Do we need a time-out in D evolution?

gareis dhasenan at gmail.com
Thu Jun 7 20:50:46 PDT 2007


Oliver Dick wrote:
> eao197 schrieb:
>> Because of that must be some moment when Walter say: "We stop adding 
>> new features. Now we take two or three years of language stability and 
>> see what happens here". 
> 
> I totally agree. Beside of the fact that support for const is really an 
> important language feature, I think it's necessary to stop the evolution 
> at some point.

Not to stop it -- just to move on to things that won't break existing 
code. For example, C# and Java didn't get generics anywhere near their 
initial releases; Java got generics in 1.5 and C# in 2.0. But that was a 
pure addition in each case.

I'd like to see aspect-oriented programming and reflection in D on par 
with that of C#. (Now that I see Flectioned, std.traits, and TypeInfo, I 
think it'd be possible to come up with a Rhino Mocks equivalent for D, 
if there's a way to get function names.
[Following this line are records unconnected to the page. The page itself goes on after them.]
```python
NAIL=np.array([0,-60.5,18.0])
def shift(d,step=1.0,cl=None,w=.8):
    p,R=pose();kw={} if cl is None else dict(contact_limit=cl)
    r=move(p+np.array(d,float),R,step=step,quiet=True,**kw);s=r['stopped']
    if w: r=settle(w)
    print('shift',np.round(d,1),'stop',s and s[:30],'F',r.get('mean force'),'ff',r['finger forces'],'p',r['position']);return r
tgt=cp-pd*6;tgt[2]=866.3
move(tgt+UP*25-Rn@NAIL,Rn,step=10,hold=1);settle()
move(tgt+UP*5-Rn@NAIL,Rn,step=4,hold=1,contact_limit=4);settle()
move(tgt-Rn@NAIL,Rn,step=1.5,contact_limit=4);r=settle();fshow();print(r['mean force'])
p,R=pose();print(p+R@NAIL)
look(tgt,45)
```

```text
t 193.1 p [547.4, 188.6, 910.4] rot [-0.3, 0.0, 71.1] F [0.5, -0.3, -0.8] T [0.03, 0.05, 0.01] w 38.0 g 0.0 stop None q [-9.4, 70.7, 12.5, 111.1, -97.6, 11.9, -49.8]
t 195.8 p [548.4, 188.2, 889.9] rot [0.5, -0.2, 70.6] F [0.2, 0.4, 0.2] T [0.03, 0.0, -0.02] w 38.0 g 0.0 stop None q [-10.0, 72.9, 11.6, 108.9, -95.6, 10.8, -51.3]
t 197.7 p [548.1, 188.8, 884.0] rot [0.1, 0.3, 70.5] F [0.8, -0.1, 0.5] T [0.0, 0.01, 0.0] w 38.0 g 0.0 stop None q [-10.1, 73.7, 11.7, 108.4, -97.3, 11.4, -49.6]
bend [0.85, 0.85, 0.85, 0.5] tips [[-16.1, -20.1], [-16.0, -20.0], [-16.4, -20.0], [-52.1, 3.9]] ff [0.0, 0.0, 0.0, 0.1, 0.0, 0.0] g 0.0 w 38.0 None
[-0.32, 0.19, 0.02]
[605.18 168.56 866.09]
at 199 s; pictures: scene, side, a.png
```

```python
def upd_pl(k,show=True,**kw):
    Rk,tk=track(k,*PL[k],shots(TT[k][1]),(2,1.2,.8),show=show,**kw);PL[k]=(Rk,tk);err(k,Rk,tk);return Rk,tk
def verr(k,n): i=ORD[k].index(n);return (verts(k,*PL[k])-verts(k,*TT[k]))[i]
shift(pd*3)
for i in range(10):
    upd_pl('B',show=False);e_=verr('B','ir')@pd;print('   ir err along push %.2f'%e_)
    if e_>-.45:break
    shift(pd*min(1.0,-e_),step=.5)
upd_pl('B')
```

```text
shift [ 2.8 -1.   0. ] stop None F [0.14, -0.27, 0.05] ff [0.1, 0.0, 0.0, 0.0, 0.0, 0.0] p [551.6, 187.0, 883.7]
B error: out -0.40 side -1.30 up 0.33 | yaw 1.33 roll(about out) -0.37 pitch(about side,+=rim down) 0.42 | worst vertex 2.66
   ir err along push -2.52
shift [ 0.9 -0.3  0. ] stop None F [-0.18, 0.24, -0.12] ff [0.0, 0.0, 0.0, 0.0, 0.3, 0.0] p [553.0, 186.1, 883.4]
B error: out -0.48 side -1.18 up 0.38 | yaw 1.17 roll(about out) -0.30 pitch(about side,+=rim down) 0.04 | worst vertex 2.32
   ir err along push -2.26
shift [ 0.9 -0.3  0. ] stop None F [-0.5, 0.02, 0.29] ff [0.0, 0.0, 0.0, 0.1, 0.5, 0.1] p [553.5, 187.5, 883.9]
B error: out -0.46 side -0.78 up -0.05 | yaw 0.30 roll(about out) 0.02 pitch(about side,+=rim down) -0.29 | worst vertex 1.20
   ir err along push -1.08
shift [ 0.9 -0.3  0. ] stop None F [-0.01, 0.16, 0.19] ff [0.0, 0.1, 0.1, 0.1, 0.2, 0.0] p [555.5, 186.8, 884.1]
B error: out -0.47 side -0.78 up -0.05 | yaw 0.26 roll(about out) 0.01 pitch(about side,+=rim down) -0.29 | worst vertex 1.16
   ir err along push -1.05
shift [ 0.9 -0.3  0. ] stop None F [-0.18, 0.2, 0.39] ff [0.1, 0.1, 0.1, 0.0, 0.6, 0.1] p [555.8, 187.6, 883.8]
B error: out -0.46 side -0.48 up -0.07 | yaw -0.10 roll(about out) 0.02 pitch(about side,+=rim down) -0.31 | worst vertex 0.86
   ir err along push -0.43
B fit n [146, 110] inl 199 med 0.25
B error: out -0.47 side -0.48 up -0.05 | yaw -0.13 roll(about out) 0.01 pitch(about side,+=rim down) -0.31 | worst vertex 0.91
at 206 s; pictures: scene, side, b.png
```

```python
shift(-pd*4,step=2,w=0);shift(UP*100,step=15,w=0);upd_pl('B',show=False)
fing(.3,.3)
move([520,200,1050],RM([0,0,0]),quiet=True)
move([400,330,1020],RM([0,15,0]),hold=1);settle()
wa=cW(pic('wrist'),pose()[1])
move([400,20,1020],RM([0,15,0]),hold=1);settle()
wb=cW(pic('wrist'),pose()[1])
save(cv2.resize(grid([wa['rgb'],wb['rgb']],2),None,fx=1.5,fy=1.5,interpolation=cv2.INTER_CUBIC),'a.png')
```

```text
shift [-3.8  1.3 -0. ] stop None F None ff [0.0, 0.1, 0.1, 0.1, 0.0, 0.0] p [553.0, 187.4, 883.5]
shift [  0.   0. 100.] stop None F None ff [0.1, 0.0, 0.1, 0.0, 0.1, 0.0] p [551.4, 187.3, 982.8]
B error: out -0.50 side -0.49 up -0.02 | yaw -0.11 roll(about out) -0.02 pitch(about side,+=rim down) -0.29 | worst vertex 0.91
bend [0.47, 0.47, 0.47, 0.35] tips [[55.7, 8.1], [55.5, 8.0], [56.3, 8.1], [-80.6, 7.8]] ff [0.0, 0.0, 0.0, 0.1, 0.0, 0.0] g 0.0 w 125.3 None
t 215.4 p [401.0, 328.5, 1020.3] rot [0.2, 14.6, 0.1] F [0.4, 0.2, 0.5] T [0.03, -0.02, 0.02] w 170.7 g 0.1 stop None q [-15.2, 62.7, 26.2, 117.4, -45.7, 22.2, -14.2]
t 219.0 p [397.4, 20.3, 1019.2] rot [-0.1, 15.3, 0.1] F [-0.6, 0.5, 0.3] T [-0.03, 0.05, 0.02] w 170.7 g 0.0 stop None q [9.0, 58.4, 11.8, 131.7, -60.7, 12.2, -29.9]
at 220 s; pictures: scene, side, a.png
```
That still leaves AOP.) But even 
if these are left behind until a 3.0 release, that's fine. All existing 
code would still work.

I suppose we'll eventually just replace evolution with aggregation.

> With version 1.0 released in Jan 2007 I started to take a closer look at 
> D and considered to use it for production code. But the upcoming months 
> showed that the following 1.xxx releases weren't just maintenance 
> releases but constantly introduced new language features.
> 
> There is no roadmap on the website - no plans to create a standard for D 
> - it seemed to me that it was nothing more than a playground to try out 
> cool language features. And therefore not ready for production code yet.
> 
> I hope I'm wrong, since D is the language I've always searched for.

At some point, if the language doesn't stabilize, people using D will 
just settle on a particular version to use for production code. Then 
it'll be a matter of switching to gdc since it'll get bugfixes and the 
sort of improvements that don't break existing code.

Though I think that, the sooner there's a stable consensus, the more 
likely it is that D will have a respectable role in production 
environments. Currently, all my friends who program mock me over my use 
of the language.

I suppose using D would be much more of an issue for me if I were 
writing code that required more than the standard library. D has been 
around since 1998, I believe, and is able to link with C code, yet it 
still has very few libraries available.